An innovative approach was employed to generate the Rain Driven Inflow and Infiltration (RDII) using the groundwater module of the Storm Water Management Model (SWMM) by splitting the service area into sub-catchment features that correspond to the various RDII sources. Each RDII source was set to contribute to a subsurface aquifer. These aquifers represented the different manmade trenches within the service area. The hydrologic cycle, which included the surface runoff, evapotranspiration, surface infiltration, deep percolation and RDII processes, was appropriately configured for each RDII source using SWMM’s runoff, aquifer and groundwater modules.

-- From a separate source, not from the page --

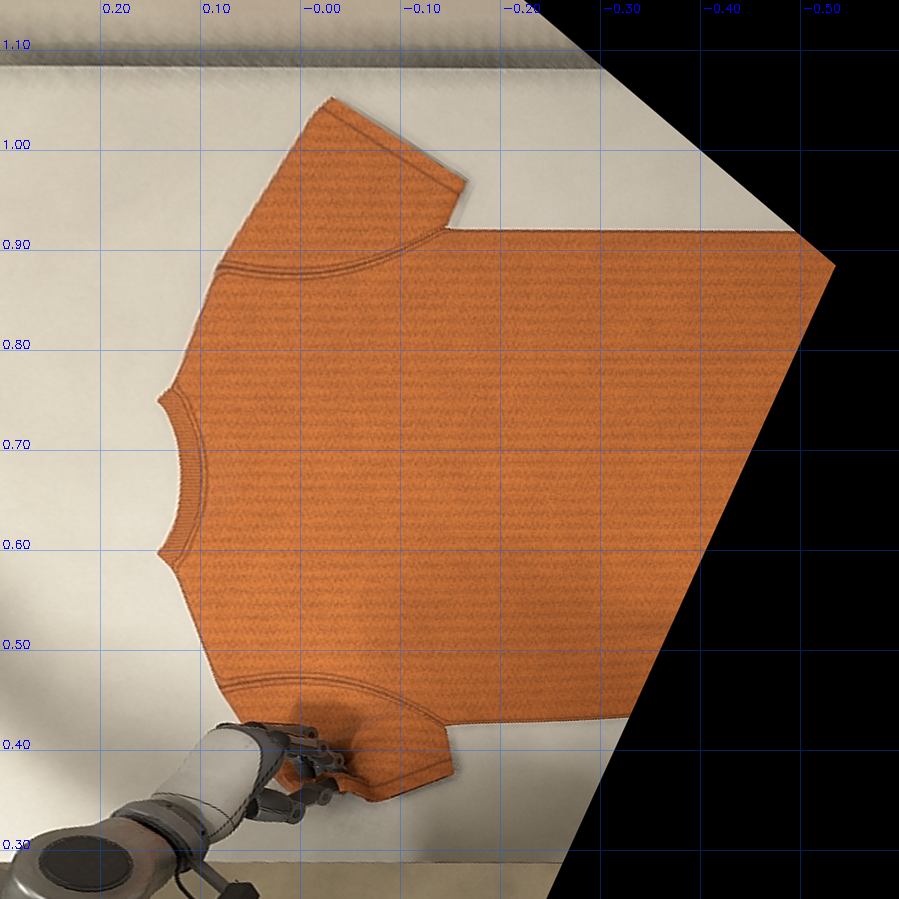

Hydrologic parameters for each RDII source were selected to generate RDII hydrographs that match the three RDII stages observed in the flow meter readings. In most old houses, there are no sump pumps (usage started during the 1960’s) to drain the foundation and water from downspouts splashes at a high intensity from the roof drains onto the house perimeter. Additionally, soil media around the house perimeter is typically a granular material at the foundation level topped with soil layers that are in a highly disturbed condition due to excessive roots and planting activities. These conditions cause the surface runoff to percolate at a high speed to the foundation. Also, due to construction practices in older houses, percolated flows could enter the sanitary system from the foundation drains, either through a direct connection or through the loose connections between the 4-inch house connection pipe and the 6-inch lateral service connection. Accordingly, a fast RDII stage would be expected from the house foundation. This condition is represented in SWMM by using high infiltration capacity in the buffer areas around the house perimeter and a low soil conductivity slope to accelerate the percolation process.
Lateral pipes are usually placed under a pervious surface at the front or backyard of the house and extended towards the main collector sewer. In addition to subsurface waters from the foundation drains, surface water over the lawn area could also percolate into the lateral pipe trenches. Lateral pipes are prone to high defect conditions due to soil movements and root intrusion. Also, as part of construction practices, the 6-inch lateral pipe is connected to the main collector sewer by punching a hole in the main sewer. This connection is typically performed poorly, causing a leakage path for the lateral trench subsurface water to enter the main sewer. Main sewer trenches could also collect water if placed under a previous surface or under cracked impervious pavements. Defects in the main sewer and the manhole structures can cause the trenched waters to enter the main sewer as RDII at a slower pace than the foundation drain. This configuration is represented in SWMM by assuming a less infiltration capacity than values assumed in the house perimeter. In addition to the fast RDII intrusion into the lateral pipes and main sewers from trenched waters, a slower RDII hydrograph is observed as the water from the natural, more condensed soil material outside the trenches starts to seep into the manmade trenches. This slow RDII seepage stage could extend for more than a month in clay soils.
The proposed approach was applied to over 100 meter basins that have long-term flow monitoring records spanning several years. Each meter had an average annual of 40 measurable RDII response events. Proposed approach predicted high accuracy between computed hydrographs and monitored data including the impact of back-to-back storms in the long term simulation. Calibration accuracy for predicted peak RDII flows and RDII volume was mostly within 15% from the measured peak flows and volumes. Collection systems models prepared with the proposed approach would facilitate a more accurate flow prediction in long term simulations using available climate and rainfall records.